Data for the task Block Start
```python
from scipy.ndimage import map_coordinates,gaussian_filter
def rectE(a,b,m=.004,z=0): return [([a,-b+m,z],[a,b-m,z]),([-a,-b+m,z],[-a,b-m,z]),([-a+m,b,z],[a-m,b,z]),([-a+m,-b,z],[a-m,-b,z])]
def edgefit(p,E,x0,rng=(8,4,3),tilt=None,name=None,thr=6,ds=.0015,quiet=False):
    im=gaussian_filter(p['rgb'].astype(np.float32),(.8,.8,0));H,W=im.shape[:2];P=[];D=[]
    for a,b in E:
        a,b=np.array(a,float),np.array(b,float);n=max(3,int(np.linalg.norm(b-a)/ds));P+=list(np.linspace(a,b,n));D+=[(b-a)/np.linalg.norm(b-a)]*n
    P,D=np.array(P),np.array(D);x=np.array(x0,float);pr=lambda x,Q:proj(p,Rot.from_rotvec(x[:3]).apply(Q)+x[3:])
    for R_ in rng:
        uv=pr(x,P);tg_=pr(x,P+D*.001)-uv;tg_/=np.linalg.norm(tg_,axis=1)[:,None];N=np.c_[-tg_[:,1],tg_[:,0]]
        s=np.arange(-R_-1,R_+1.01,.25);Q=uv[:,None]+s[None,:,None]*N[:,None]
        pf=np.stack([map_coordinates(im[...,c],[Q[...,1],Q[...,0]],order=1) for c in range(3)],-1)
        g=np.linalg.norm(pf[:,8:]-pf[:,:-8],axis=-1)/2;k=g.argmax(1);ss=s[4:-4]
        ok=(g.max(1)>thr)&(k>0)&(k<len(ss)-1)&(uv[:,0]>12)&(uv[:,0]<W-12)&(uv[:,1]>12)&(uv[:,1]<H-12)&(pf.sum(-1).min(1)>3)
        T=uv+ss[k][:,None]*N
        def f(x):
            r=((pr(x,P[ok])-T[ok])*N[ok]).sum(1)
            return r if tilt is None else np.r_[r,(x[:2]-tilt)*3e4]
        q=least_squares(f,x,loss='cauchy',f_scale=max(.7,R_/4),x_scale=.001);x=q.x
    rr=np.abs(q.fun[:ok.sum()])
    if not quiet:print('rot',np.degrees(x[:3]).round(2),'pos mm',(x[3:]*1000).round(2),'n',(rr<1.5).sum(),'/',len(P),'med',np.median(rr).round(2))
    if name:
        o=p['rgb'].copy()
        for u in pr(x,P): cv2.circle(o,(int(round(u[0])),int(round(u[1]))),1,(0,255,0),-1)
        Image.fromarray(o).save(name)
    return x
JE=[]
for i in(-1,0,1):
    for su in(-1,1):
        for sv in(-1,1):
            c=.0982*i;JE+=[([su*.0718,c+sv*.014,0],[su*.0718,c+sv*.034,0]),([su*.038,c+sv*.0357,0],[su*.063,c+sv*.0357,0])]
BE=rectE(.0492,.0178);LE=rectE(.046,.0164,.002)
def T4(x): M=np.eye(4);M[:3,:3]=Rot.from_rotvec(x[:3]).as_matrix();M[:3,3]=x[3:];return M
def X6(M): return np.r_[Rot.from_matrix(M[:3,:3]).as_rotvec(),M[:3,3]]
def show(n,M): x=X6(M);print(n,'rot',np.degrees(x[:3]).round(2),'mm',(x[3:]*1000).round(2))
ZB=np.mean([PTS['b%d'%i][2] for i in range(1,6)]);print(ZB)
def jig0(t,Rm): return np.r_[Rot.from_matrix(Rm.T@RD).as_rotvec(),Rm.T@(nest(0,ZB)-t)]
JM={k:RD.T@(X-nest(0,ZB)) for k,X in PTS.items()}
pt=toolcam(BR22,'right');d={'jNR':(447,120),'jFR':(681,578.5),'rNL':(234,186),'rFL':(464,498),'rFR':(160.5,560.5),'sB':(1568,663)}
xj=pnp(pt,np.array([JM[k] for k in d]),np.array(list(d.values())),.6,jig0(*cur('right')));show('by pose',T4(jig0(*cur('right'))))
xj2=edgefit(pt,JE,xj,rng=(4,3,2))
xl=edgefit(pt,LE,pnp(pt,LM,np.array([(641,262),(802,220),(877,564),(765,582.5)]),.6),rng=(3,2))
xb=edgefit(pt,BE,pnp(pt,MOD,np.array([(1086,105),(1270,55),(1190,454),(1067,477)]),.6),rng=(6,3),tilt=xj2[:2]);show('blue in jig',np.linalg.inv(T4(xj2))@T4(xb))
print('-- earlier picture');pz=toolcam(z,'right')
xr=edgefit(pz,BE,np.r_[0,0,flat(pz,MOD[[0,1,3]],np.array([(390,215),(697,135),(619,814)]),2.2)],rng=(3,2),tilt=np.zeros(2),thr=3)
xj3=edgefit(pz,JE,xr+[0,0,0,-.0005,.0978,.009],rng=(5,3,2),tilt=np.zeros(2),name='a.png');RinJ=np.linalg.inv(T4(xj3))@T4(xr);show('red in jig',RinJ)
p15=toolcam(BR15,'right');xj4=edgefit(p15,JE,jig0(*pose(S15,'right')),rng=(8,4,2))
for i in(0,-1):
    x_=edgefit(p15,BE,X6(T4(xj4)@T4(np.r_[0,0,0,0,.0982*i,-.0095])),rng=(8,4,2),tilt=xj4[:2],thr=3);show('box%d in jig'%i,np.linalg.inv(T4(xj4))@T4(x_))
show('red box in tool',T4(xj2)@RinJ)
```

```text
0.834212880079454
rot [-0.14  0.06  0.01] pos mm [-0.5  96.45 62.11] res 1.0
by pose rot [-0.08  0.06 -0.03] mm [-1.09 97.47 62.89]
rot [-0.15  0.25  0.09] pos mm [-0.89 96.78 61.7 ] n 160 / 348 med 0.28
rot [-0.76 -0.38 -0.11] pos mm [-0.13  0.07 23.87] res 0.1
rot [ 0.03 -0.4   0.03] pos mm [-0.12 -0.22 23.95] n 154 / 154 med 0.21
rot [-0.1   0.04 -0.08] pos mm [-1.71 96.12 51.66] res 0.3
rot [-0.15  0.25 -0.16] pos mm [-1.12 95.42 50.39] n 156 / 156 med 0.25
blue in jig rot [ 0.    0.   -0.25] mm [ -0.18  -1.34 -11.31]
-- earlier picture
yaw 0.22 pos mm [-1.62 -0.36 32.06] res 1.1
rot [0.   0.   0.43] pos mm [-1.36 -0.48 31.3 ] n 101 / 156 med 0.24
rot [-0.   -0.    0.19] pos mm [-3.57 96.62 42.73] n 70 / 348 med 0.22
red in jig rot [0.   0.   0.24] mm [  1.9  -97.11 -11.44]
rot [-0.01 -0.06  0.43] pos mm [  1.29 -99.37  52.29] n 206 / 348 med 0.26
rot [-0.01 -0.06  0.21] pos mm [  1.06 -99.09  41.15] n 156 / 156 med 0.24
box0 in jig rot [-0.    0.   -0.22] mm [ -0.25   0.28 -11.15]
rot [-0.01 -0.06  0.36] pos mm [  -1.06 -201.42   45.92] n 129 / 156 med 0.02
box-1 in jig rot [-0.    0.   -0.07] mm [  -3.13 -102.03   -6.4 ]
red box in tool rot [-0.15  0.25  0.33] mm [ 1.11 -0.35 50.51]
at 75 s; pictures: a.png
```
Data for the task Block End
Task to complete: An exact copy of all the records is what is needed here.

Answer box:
```python
from scipy.ndimage import map_coordinates,gaussian_filter
def rectE(a,b,m=.004,z=0): return [([a,-b+m,z],[a,b-m,z]),([-a,-b+m,z],[-a,b-m,z]),([-a+m,b,z],[a-m,b,z]),([-a+m,-b,z],[a-m,-b,z])]
def edgefit(p,E,x0,rng=(8,4,3),tilt=None,name=None,thr=6,ds=.0015,quiet=False):
    im=gaussian_filter(p['rgb'].astype(np.float32),(.8,.8,0));H,W=im.shape[:2];P=[];D=[]
    for a,b in E:
        a,b=np.array(a,float),np.array(b,float);n=max(3,int(np.linalg.norm(b-a)/ds));P+=list(np.linspace(a,b,n));D+=[(b-a)/np.linalg.norm(b-a)]*n
    P,D=np.array(P),np.array(D);x=np.array(x0,float);pr=lambda x,Q:proj(p,Rot.from_rotvec(x[:3]).apply(Q)+x[3:])
    for R_ in rng:
        uv=pr(x,P);tg_=pr(x,P+D*.001)-uv;tg_/=np.linalg.norm(tg_,axis=1)[:,None];N=np.c_[-tg_[:,1],tg_[:,0]]
        s=np.arange(-R_-1,R_+1.01,.25);Q=uv[:,None]+s[None,:,None]*N[:,None]
        pf=np.stack([map_coordinates(im[...,c],[Q[...,1],Q[...,0]],order=1) for c in range(3)],-1)
        g=np.linalg.norm(pf[:,8:]-pf[:,:-8],axis=-1)/2;k=g.argmax(1);ss=s[4:-4]
        ok=(g.max(1)>thr)&(k>0)&(k<len(ss)-1)&(uv[:,0]>12)&(uv[:,0]<W-12)&(uv[:,1]>12)&(uv[:,1]<H-12)&(pf.sum(-1).min(1)>3)
        T=uv+ss[k][:,None]*N
        def f(x):
            r=((pr(x,P[ok])-T[ok])*N[ok]).sum(1)
            return r if tilt is None else np.r_[r,(x[:2]-tilt)*3e4]
        q=least_squares(f,x,loss='cauchy',f_scale=max(.7,R_/4),x_scale=.001);x=q.x
    rr=np.abs(q.fun[:ok.sum()])
    if not quiet:print('rot',np.degrees(x[:3]).round(2),'pos mm',(x[3:]*1000).round(2),'n',(rr<1.5).sum(),'/',len(P),'med',np.median(rr).round(2))
    if name:
        o=p['rgb'].copy()
        for u in pr(x,P): cv2.circle(o,(int(round(u[0])),int(round(u[1]))),1,(0,255,0),-1)
        Image.fromarray(o).save(name)
    return x
JE=[]
for i in(-1,0,1):
    for su in(-1,1):
        for sv in(-1,1):
            c=.0982*i;JE+=[([su*.0718,c+sv*.014,0],[su*.0718,c+sv*.034,0]),([su*.038,c+sv*.0357,0],[su*.063,c+sv*.0357,0])]
BE=rectE(.0492,.0178);LE=rectE(.046,.0164,.002)
def T4(x): M=np.eye(4);M[:3,:3]=Rot.from_rotvec(x[:3]).as_matrix();M[:3,3]=x[3:];return M
def X6(M): return np.r_[Rot.from_matrix(M[:3,:3]).as_rotvec(),M[:3,3]]
def show(n,M): x=X6(M);print(n,'rot',np.degrees(x[:3]).round(2),'mm',(x[3:]*1000).round(2))
ZB=np.mean([PTS['b%d'%i][2] for i in range(1,6)]);print(ZB)
def jig0(t,Rm): return np.r_[Rot.from_matrix(Rm.T@RD).as_rotvec(),Rm.T@(nest(0,ZB)-t)]
JM={k:RD.T@(X-nest(0,ZB)) for k,X in PTS.items()}
pt=toolcam(BR22,'right');d={'jNR':(447,120),'jFR':(681,578.5),'rNL':(234,186),'rFL':(464,498),'rFR':(160.5,560.5),'sB':(1568,663)}
xj=pnp(pt,np.array([JM[k] for k in d]),np.array(list(d.values())),.6,jig0(*cur('right')));show('by pose',T4(jig0(*cur('right'))))
xj2=edgefit(pt,JE,xj,rng=(4,3,2))
xl=edgefit(pt,LE,pnp(pt,LM,np.array([(641,262),(802,220),(877,564),(765,582.5)]),.6),rng=(3,2))
xb=edgefit(pt,BE,pnp(pt,MOD,np.array([(1086,105),(1270,55),(1190,454),(1067,477)]),.6),rng=(6,3),tilt=xj2[:2]);show('blue in jig',np.linalg.inv(T4(xj2))@T4(xb))
print('-- earlier picture');pz=toolcam(z,'right')
xr=edgefit(pz,BE,np.r_[0,0,flat(pz,MOD[[0,1,3]],np.array([(390,215),(697,135),(619,814)]),2.2)],rng=(3,2),tilt=np.zeros(2),thr=3)
xj3=edgefit(pz,JE,xr+[0,0,0,-.0005,.0978,.009],rng=(5,3,2),tilt=np.zeros(2),name='a.png');RinJ=np.linalg.inv(T4(xj3))@T4(xr);show('red in jig',RinJ)
p15=toolcam(BR15,'right');xj4=edgefit(p15,JE,jig0(*pose(S15,'right')),rng=(8,4,2))
for i in(0,-1):
    x_=edgefit(p15,BE,X6(T4(xj4)@T4(np.r_[0,0,0,0,.0982*i,-.0095])),rng=(8,4,2),tilt=xj4[:2],thr=3);show('box%d in jig'%i,np.linalg.inv(T4(xj4))@T4(x_))
show('red box in tool',T4(xj2)@RinJ)
```

```text
0.834212880079454
rot [-0.14  0.06  0.01] pos mm [-0.5  96.45 62.11] res 1.0
by pose rot [-0.08  0.06 -0.03] mm [-1.09 97.47 62.89]
rot [-0.15  0.25  0.09] pos mm [-0.89 96.78 61.7 ] n 160 / 348 med 0.28
rot [-0.76 -0.38 -0.11] pos mm [-0.13  0.07 23.87] res 0.1
rot [ 0.03 -0.4   0.03] pos mm [-0.12 -0.22 23.95] n 154 / 154 med 0.21
rot [-0.1   0.04 -0.08] pos mm [-1.71 96.12 51.66] res 0.3
rot [-0.15  0.25 -0.16] pos mm [-1.12 95.42 50.39] n 156 / 156 med 0.25
blue in jig rot [ 0.    0.   -0.25] mm [ -0.18  -1.34 -11.31]
-- earlier picture
yaw 0.22 pos mm [-1.62 -0.36 32.06] res 1.1
rot [0.   0.   0.43] pos mm [-1.36 -0.48 31.3 ] n 101 / 156 med 0.24
rot [-0.   -0.    0.19] pos mm [-3.57 96.62 42.73] n 70 / 348 med 0.22
red in jig rot [0.   0.   0.24] mm [  1.9  -97.11 -11.44]
rot [-0.01 -0.06  0.43] pos mm [  1.29 -99.37  52.29] n 206 / 348 med 0.26
rot [-0.01 -0.06  0.21] pos mm [  1.06 -99.09  41.15] n 156 / 156 med 0.24
box0 in jig rot [-0.    0.   -0.22] mm [ -0.25   0.28 -11.15]
rot [-0.01 -0.06  0.36] pos mm [  -1.06 -201.42   45.92] n 129 / 156 med 0.02
box-1 in jig rot [-0.    0.   -0.07] mm [  -3.13 -102.03   -6.4 ]
red box in tool rot [-0.15  0.25  0.33] mm [ 1.11 -0.35 50.51]
at 75 s; pictures: a.png
```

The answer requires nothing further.